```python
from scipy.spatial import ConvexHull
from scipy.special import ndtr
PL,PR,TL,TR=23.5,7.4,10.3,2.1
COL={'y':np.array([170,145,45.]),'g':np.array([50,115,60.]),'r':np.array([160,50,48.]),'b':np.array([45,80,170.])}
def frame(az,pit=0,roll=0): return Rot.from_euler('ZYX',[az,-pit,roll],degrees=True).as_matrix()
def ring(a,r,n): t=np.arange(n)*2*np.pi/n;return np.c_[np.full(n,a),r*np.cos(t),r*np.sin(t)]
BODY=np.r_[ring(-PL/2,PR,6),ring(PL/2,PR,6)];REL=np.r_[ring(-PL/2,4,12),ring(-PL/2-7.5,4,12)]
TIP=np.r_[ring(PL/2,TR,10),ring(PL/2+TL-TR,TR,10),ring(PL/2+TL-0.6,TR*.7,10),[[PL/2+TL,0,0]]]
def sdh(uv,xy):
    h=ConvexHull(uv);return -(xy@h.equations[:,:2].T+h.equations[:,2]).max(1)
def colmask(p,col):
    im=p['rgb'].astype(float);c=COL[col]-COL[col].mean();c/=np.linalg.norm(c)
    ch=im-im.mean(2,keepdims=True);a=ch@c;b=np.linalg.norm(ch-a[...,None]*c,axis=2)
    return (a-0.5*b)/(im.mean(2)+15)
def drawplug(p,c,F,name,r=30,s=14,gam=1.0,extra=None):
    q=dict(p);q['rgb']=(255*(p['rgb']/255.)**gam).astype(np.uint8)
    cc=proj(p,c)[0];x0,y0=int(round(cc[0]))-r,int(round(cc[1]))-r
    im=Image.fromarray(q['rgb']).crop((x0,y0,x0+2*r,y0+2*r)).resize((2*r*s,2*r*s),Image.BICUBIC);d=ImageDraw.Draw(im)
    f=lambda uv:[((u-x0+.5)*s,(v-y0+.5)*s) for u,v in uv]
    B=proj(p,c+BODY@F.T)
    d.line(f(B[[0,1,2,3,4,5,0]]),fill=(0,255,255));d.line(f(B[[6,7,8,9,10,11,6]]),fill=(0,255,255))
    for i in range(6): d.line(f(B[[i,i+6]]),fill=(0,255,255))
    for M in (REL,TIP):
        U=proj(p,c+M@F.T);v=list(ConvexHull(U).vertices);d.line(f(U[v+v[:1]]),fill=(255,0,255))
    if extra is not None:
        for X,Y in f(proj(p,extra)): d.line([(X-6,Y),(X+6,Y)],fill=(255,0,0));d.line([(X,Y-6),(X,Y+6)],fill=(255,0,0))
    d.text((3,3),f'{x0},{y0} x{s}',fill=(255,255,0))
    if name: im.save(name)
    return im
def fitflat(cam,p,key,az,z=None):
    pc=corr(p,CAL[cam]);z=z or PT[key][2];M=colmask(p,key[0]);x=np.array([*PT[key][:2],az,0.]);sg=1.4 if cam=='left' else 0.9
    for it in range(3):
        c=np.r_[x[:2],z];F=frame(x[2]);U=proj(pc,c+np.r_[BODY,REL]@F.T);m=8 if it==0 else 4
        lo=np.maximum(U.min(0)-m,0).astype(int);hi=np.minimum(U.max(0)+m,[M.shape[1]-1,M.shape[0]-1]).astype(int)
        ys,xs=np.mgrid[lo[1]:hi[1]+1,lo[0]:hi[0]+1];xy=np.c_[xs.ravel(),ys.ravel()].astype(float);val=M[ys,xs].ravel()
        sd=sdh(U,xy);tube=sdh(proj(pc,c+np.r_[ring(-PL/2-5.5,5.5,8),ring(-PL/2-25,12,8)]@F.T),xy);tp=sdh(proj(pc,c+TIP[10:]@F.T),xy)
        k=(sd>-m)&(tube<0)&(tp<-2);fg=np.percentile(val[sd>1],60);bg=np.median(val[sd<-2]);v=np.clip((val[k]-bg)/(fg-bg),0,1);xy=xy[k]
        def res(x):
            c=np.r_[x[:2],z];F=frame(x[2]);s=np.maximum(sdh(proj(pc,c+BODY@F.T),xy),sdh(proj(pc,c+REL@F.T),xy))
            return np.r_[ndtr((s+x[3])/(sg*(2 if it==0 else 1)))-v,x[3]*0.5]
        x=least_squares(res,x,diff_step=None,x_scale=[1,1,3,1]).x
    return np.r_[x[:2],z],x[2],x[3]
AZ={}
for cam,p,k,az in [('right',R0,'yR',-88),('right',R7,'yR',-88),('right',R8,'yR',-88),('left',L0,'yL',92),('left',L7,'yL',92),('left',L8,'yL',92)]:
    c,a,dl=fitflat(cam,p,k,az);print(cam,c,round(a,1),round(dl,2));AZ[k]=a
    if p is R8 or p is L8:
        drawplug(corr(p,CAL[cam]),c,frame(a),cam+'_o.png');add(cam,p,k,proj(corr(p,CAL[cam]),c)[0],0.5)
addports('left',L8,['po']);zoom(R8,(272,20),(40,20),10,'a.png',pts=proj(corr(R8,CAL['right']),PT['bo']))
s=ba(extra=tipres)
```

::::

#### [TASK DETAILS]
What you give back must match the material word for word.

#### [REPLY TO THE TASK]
```python
from scipy.spatial import ConvexHull
from scipy.special import ndtr
PL,PR,TL,TR=23.5,7.4,10.3,2.1
COL={'y':np.array([170,145,45.]),'g':np.array([50,115,60.]),'r':np.array([160,50,48.]),'b':np.array([45,80,170.])}
def frame(az,pit=0,roll=0): return Rot.from_euler('ZYX',[az,-pit,roll],degrees=True).as_matrix()
def ring(a,r,n): t=np.arange(n)*2*np.pi/n;return np.c_[np.full(n,a),r*np.cos(t),r*np.sin(t)]
BODY=np.r_[ring(-PL/2,PR,6),ring(PL/2,PR,6)];REL=np.r_[ring(-PL/2,4,12),ring(-PL/2-7.5,4,12)]
TIP=np.r_[ring(PL/2,TR,10),ring(PL/2+TL-TR,TR,10),ring(PL/2+TL-0.6,TR*.7,10),[[PL/2+TL,0,0]]]
def sdh(uv,xy):
    h=ConvexHull(uv);return -(xy@h.equations[:,:2].T+h.equations[:,2]).max(1)
def colmask(p,col):
    im=p['rgb'].astype(float);c=COL[col]-COL[col].mean();c/=np.linalg.norm(c)
    ch=im-im.mean(2,keepdims=True);a=ch@c;b=np.linalg.norm(ch-a[...,None]*c,axis=2)
    return (a-0.5*b)/(im.mean(2)+15)
def drawplug(p,c,F,name,r=30,s=14,gam=1.0,extra=None):
    q=dict(p);q['rgb']=(255*(p['rgb']/255.)**gam).astype(np.uint8)
    cc=proj(p,c)[0];x0,y0=int(round(cc[0]))-r,int(round(cc[1]))-r
    im=Image.fromarray(q['rgb']).crop((x0,y0,x0+2*r,y0+2*r)).resize((2*r*s,2*r*s),Image.BICUBIC);d=ImageDraw.Draw(im)
    f=lambda uv:[((u-x0+.5)*s,(v-y0+.5)*s) for u,v in uv]
    B=proj(p,c+BODY@F.T)
    d.line(f(B[[0,1,2,3,4,5,0]]),fill=(0,255,255));d.line(f(B[[6,7,8,9,10,11,6]]),fill=(0,255,255))
    for i in range(6): d.line(f(B[[i,i+6]]),fill=(0,255,255))
    for M in (REL,TIP):
        U=proj(p,c+M@F.T);v=list(ConvexHull(U).vertices);d.line(f(U[v+v[:1]]),fill=(255,0,255))
    if extra is not None:
        for X,Y in f(proj(p,extra)): d.line([(X-6,Y),(X+6,Y)],fill=(255,0,0));d.line([(X,Y-6),(X,Y+6)],fill=(255,0,0))
    d.text((3,3),f'{x0},{y0} x{s}',fill=(255,255,0))
    if name: im.save(name)
    return im
def fitflat(cam,p,key,az,z=None):
    pc=corr(p,CAL[cam]);z=z or PT[key][2];M=colmask(p,key[0]);x=np.array([*PT[key][:2],az,0.]);sg=1.4 if cam=='left' else 0.9
    for it in range(3):
        c=np.r_[x[:2],z];F=frame(x[2]);U=proj(pc,c+np.r_[BODY,REL]@F.T);m=8 if it==0 else 4
        lo=np.maximum(U.min(0)-m,0).astype(int);hi=np.minimum(U.max(0)+m,[M.shape[1]-1,M.shape[0]-1]).astype(int)
        ys,xs=np.mgrid[lo[1]:hi[1]+1,lo[0]:hi[0]+1];xy=np.c_[xs.ravel(),ys.ravel()].astype(float);val=M[ys,xs].ravel()
        sd=sdh(U,xy);tube=sdh(proj(pc,c+np.r_[ring(-PL/2-5.5,5.5,8),ring(-PL/2-25,12,8)]@F.T),xy);tp=sdh(proj(pc,c+TIP[10:]@F.T),xy)
        k=(sd>-m)&(tube<0)&(tp<-2);fg=np.percentile(val[sd>1],60);bg=np.median(val[sd<-2]);v=np.clip((val[k]-bg)/(fg-bg),0,1);xy=xy[k]
        def res(x):
            c=np.r_[x[:2],z];F=frame(x[2]);s=np.maximum(sdh(proj(pc,c+BODY@F.T),xy),sdh(proj(pc,c+REL@F.T),xy))
            return np.r_[ndtr((s+x[3])/(sg*(2 if it==0 else 1)))-v,x[3]*0.5]
        x=least_squares(res,x,diff_step=None,x_scale=[1,1,3,1]).x
    return np.r_[x[:2],z],x[2],x[3]
AZ={}
for cam,p,k,az in [('right',R0,'yR',-88),('right',R7,'yR',-88),('right',R8,'yR',-88),('left',L0,'yL',92),('left',L7,'yL',92),('left',L8,'yL',92)]:
    c,a,dl=fitflat(cam,p,k,az);print(cam,c,round(a,1),round(dl,2));AZ[k]=a
    if p is R8 or p is L8:
        drawplug(corr(p,CAL[cam]),c,frame(a),cam+'_o.png');add(cam,p,k,proj(corr(p,CAL[cam]),c)[0],0.5)
addports('left',L8,['po']);zoom(R8,(272,20),(40,20),10,'a.png',pts=proj(corr(R8,CAL['right']),PT['bo']))
s=ba(extra=tipres)
```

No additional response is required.